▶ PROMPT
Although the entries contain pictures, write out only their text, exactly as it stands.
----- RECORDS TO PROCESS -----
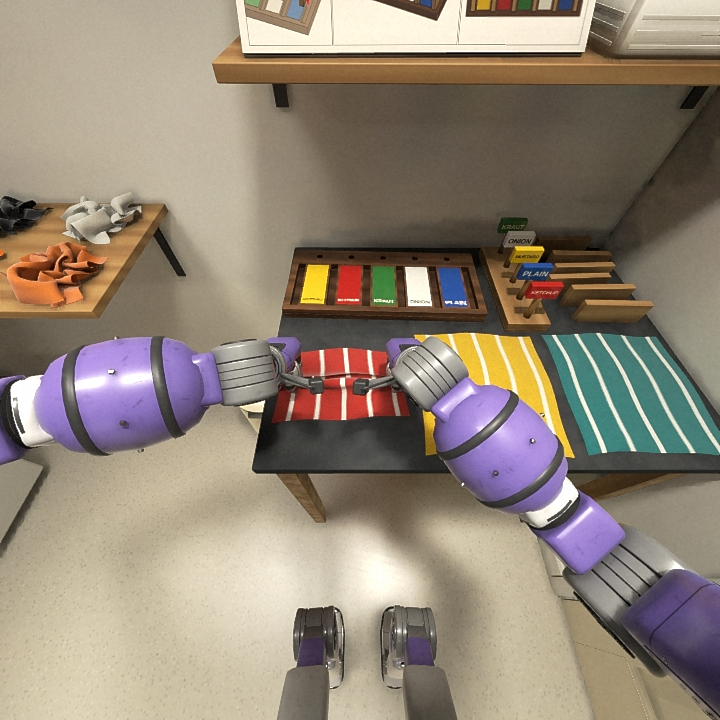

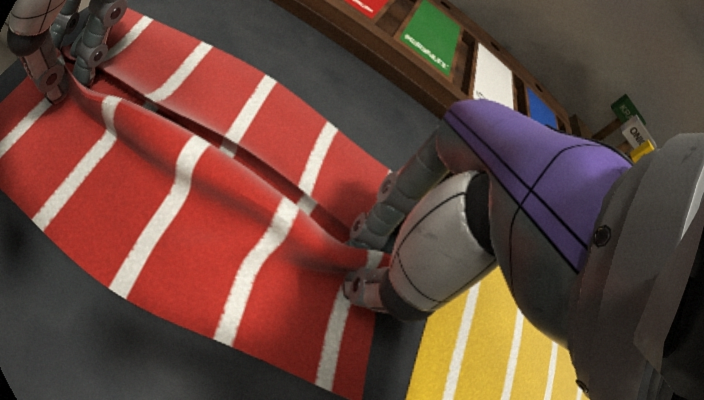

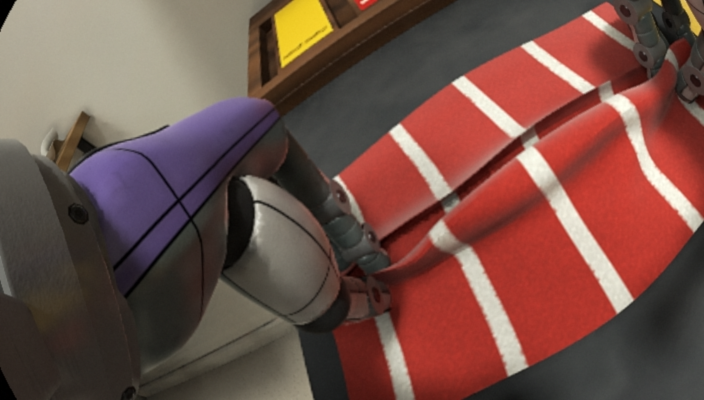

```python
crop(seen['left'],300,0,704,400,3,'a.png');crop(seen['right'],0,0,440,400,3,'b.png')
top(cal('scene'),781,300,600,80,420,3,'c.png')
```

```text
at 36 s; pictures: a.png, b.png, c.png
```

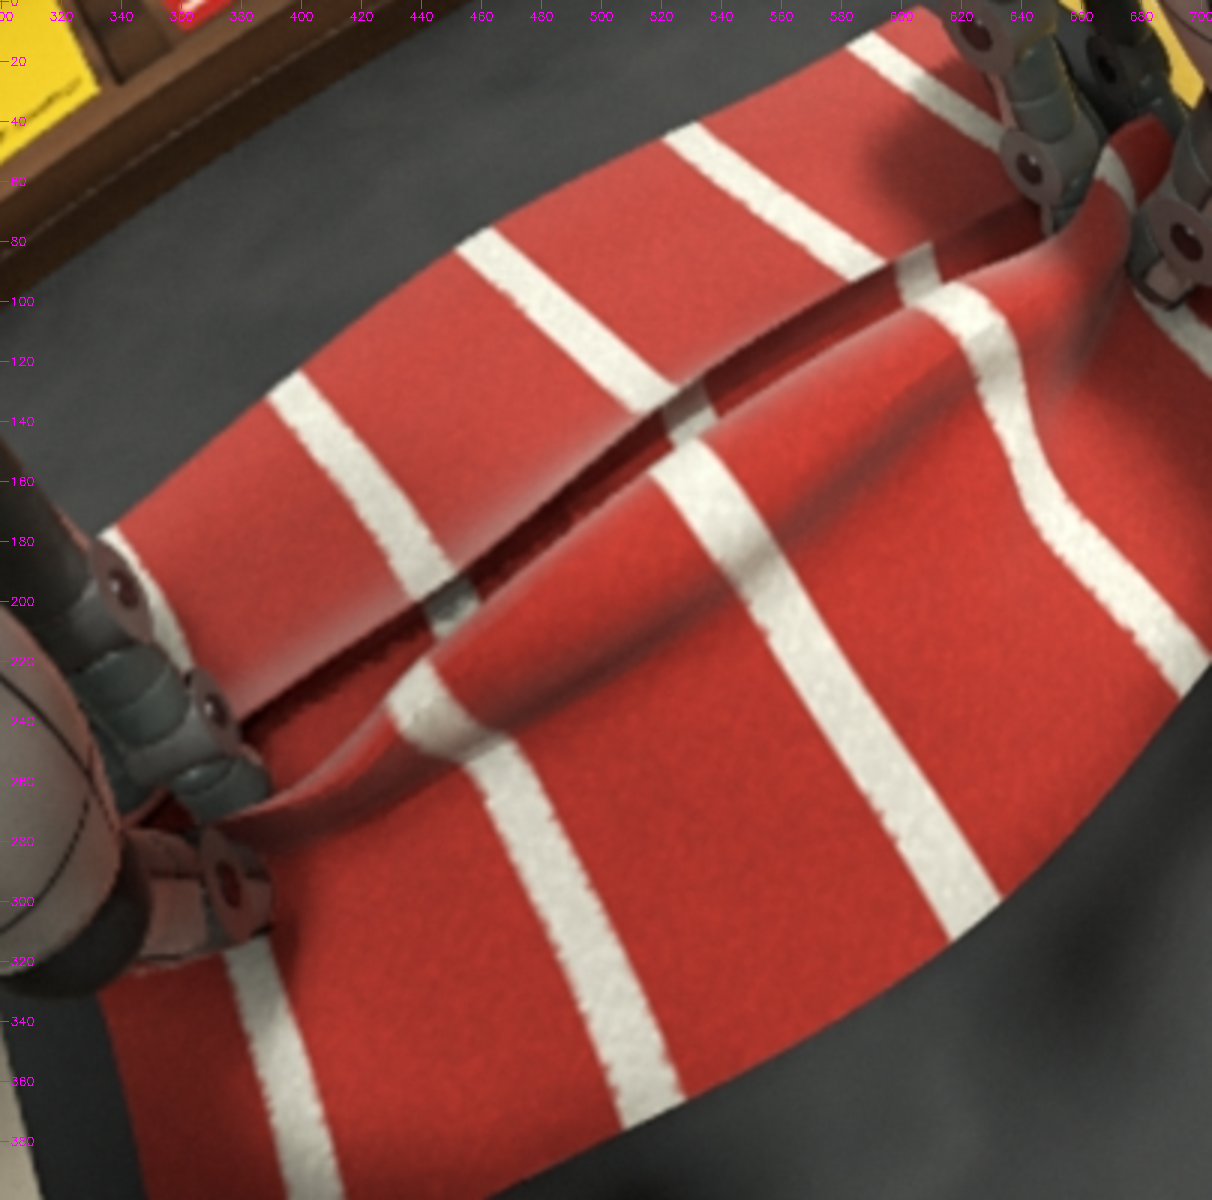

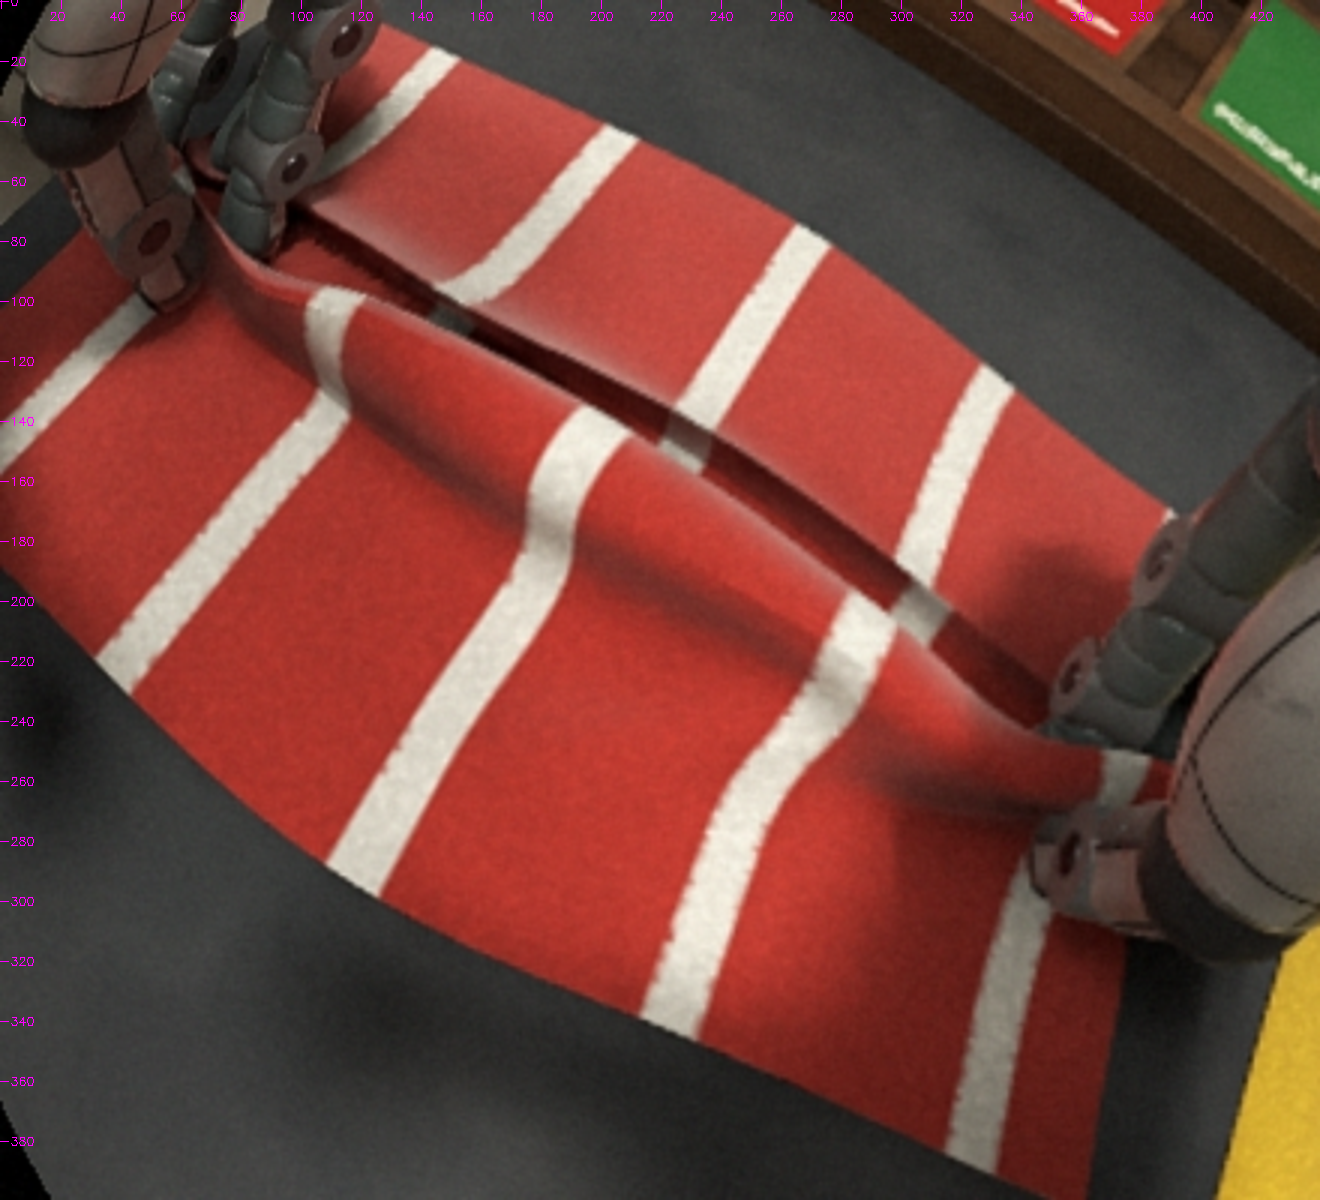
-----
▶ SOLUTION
```python
crop(seen['left'],300,0,704,400,3,'a.png');crop(seen['right'],0,0,440,400,3,'b.png')
top(cal('scene'),781,300,600,80,420,3,'c.png')
```

```text
at 36 s; pictures: a.png, b.png, c.png
```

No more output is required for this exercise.